Opinión

Cambio de horario

Sólo para nostálgicos…

Por: Salvador Rangel

El 4 de marzo de 1929, el ex Presidente de México, Plutarco Elías Calles, funda el Partido Nacional Revolucionario, antecedente del Partido de la Revolución Mexicana y del actual Partido Revolucionario Institucional, larga ha sido su carrera política en la que se ha visto envuelto, componendas en las elecciones internas para candidatos presidenciales, cuotas de poder a los líderes de los sectores que integran el partido, coacción al voto de los trabajadores sindicalizados en las centrales obreras, la lista es larga, más lo… oculto.

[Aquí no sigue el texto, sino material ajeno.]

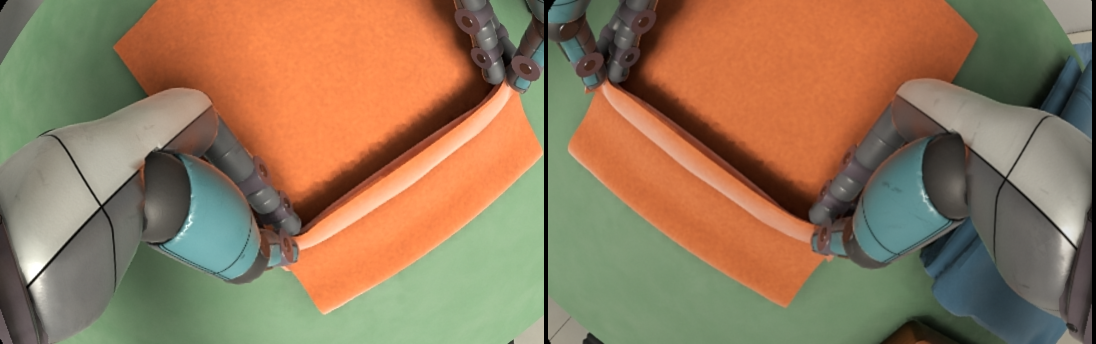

Al inicio del partido, Plutarco Elías Calles mantuvo un control total en las elecciones, período conocido como “Maximato”.

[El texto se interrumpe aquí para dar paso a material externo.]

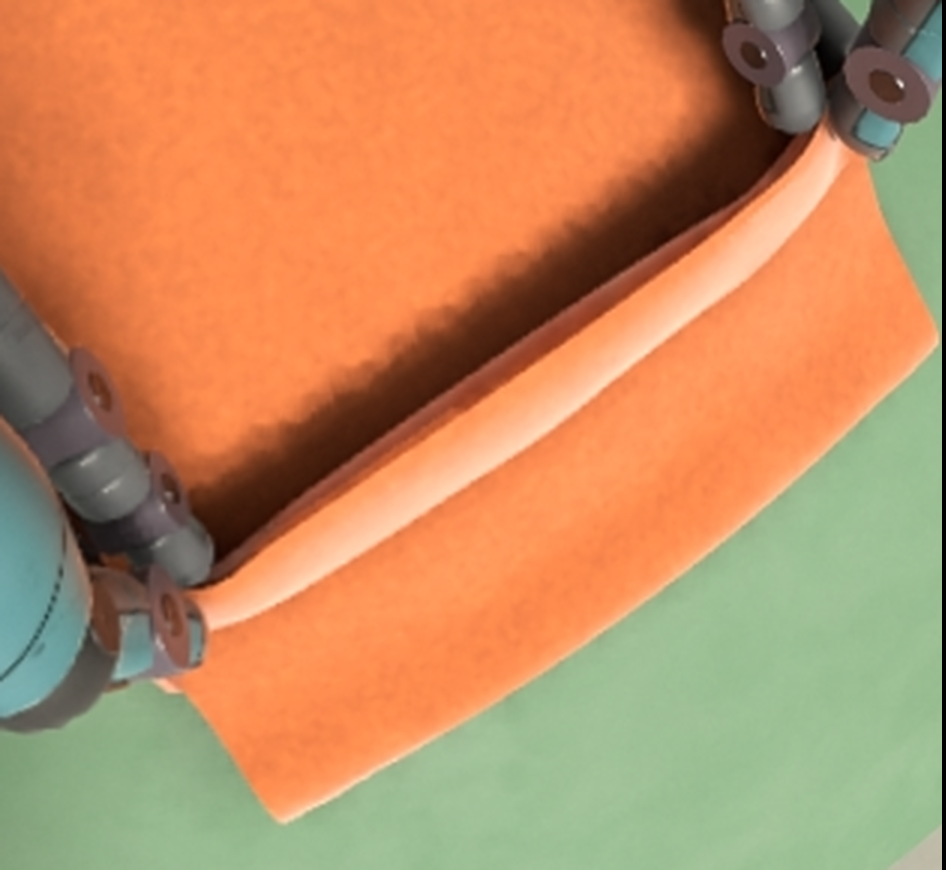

En las elecciones extraordinarias de 1929, triunfó el candidato del partido oficial, Pascual Ortiz Rubio, el candidato opositor José Vasconcelos fue “arrasado” en la contienda electoral.

El miércoles 1° de febrero de 1930 rinde protesta como Presidente de México Pascual Ortiz Rubio, la ceremonia se llevó a cabo en el Estadio Nacional, lucía un arco con la inscripción “Libertad, Paz y Justicia”, en la actualidad es el parque Antonio M. Anza, frente al Hospital Siglo XXI del IMSS, en la avenida Cuauhtémoc de la ciudad de México, se calcula que asistieron 50 mil personas… claro, de forma voluntaria y espontánea.

Y a las 14:30 horas, cuando el recién nombrado Presidente abandonaba Palacio Nacional en compañía de su esposa y una sobrina, y subían al automóvil presidencial –un Lincoln– sufrió un atentado, Daniel Flores le disparó la carga de una pistola, lo hirió en al maxilar, también resultó herido el chofer. Así iniciaba su gobierno el Presidente Ortiz Rubio.

El gobierno de Ortiz Rubio, estuvo presionado por Plutarco Elías Calles, “el Jefe Máximo de la Revolución” era aún secreto a voces quien mandaba.

El viernes 1° de septiembre de 1932, el Presidente Ortiz Rubio presenta su renuncia al Congreso de la Unión.

El Congreso se reúne para nombrar sucesor y se designa a Abelardo L. Rodríguez.

El 6 de diciembre de 1933, el Partido Nacional de la Revolución, nombra a Lázaro Cárdenas su candidato a la Presidencia. Pero Plutarco Elías Calles, interviene el Plan sexenal que ha de aplicar Cárdenas.

En las elecciones presidenciales, Lázaro Cárdenas obtiene dos millones 225 mil votos y su más cercano adversario Antonio J. Villarreal 24 mil 395. No hay duda de que fue un triunfo claro, rotundo e inobjetable. Así era el partido oficial.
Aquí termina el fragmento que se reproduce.